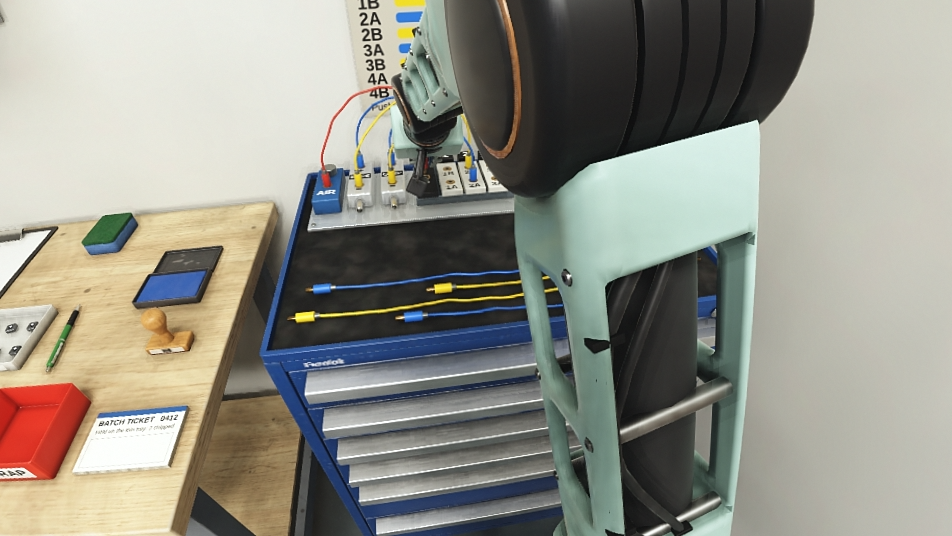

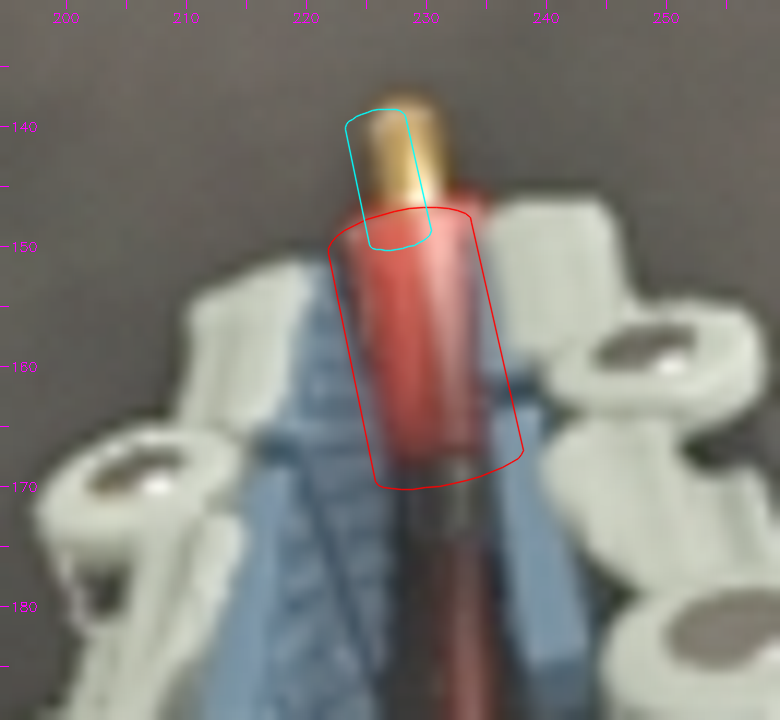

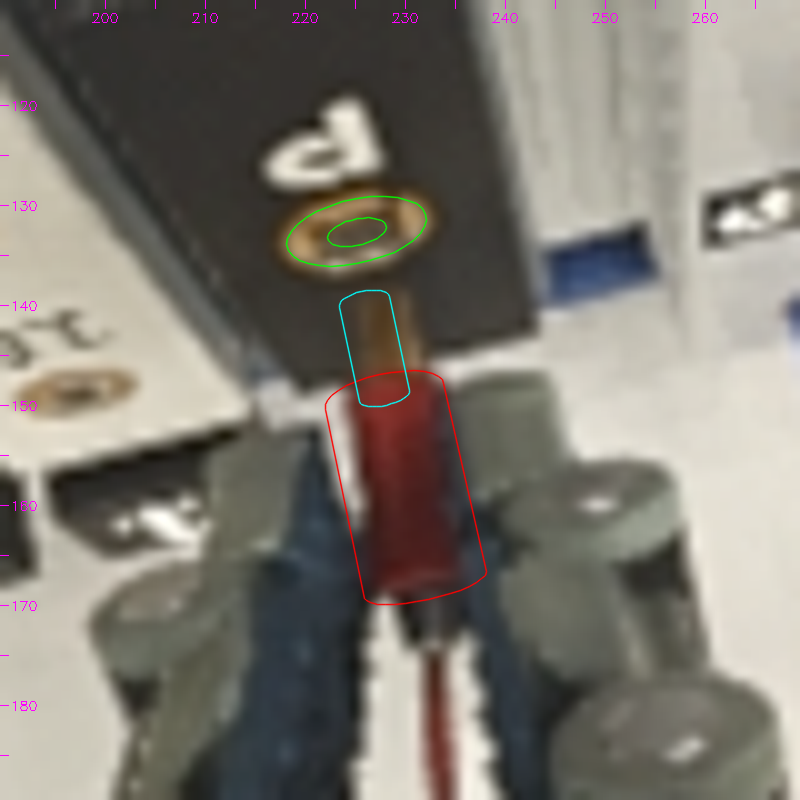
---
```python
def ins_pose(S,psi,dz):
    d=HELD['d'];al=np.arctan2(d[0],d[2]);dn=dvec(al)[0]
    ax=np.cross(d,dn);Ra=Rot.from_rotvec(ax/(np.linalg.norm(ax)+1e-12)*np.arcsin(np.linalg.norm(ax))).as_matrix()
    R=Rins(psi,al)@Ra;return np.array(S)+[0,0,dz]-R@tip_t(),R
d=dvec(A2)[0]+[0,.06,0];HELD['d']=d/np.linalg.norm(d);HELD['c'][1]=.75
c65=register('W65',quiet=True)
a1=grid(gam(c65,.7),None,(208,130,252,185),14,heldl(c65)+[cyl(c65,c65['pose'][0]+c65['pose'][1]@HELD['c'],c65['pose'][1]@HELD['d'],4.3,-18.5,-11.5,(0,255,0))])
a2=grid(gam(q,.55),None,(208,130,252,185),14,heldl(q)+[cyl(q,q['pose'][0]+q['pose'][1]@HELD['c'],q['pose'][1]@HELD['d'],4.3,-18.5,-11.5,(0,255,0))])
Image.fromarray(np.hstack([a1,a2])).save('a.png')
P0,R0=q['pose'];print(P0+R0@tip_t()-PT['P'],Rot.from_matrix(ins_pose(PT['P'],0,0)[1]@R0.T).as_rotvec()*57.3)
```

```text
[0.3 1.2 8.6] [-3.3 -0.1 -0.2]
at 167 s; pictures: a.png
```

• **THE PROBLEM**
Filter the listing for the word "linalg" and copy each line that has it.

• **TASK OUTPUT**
    ax=np.cross(d,dn);Ra=Rot.from_rotvec(ax/(np.linalg.norm(ax)+1e-12)*np.arcsin(np.linalg.norm(ax))).as_matrix()
d=dvec(A2)[0]+[0,.06,0];HELD['d']=d/np.linalg.norm(d);HELD['c'][1]=.75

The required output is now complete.